Even his comrade Guang was spooked by the sight, grabbing a pistol from a yeoman, and peppering the water with shots. Others joined in the fusillade and soon the sub pen echoed with weapons fire. Men yelled. Sailors and marines and d
ock hands scurried along both sides of the pier, raking the water with fire, seemingly with no effect.
The little craft submerged again but didn’t go far. It glided further into the pen, looking just like a small whale, dorsal fins, stubby forward flukes, its supple body whipping back and forth. It approached the larger boat, known as the Xichang. She was a fast-attack boat in the PLA Navy.
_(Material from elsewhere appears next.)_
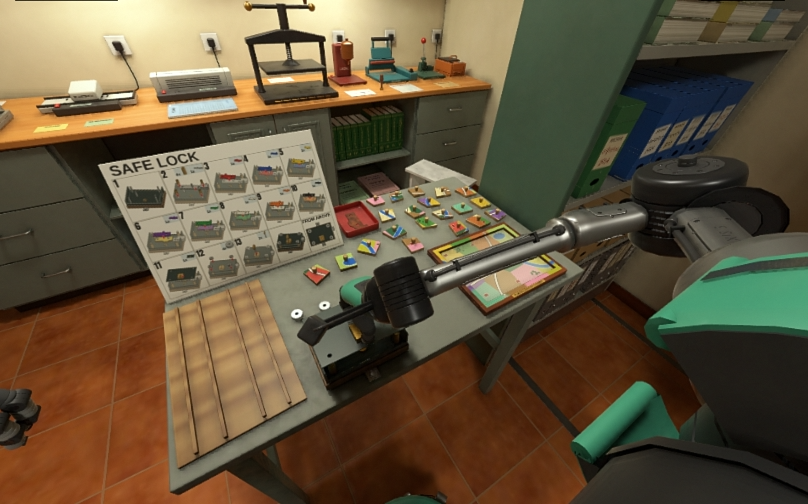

Xi had a thought. Maybe it was just a whale that had followed them, confused, hungry, lost. It had happened. Or maybe they were American saboteurs.
The craft or whale paused at a small diving platform, suspended over the edge of the dock. Already, inside the dive shop windows, two men half-clad in dive gear had poked their heads out; they would have been inspecting the outer hull of the Xichang in another hour, looking for leaks, dents, loose fittings, mangled valves. Now, they ducked back into the shop amidst the volley of rounds flying around the pen.
The water around the dive platform foamed vigorously and two heads poked above the water’s surface. The heads were beaked, rounded and plated as if armored.
Xi finally saw them and sucked in his breath. Qianshuiyuan, he decided. American frogmen, combat divers, carried to Longpo to sabotage the boats. They had to be stopped.
Others saw the frogmen. They scurried to the side where the dive platform was suspended, momentarily stunned at the sight of the divers hauling themselves up onto the partially submerged platform.
Only when the first diver came fully in view, standing erect, did Xi realize this was no American frogman.
“Wo de shangdi…Zhe shi shenme?” What the hell--?
The diver was much taller or longer than any human Xi had ever seen. Easily three meters, if not more. The dive suit resembled a dolphin from its mid-section up, complete with beak, eyeholes, forelimbs and odd appendages he had no idea what they were. Below the mid-section, were two legs, seemingly mechanized, for they moved with a jerky, mechanical action that belied the natural look of its forebody. One of the forelimbs held some kind of device. It was cylindrical with a horn-shaped opening at one end. The diver aimed the device at the startled men.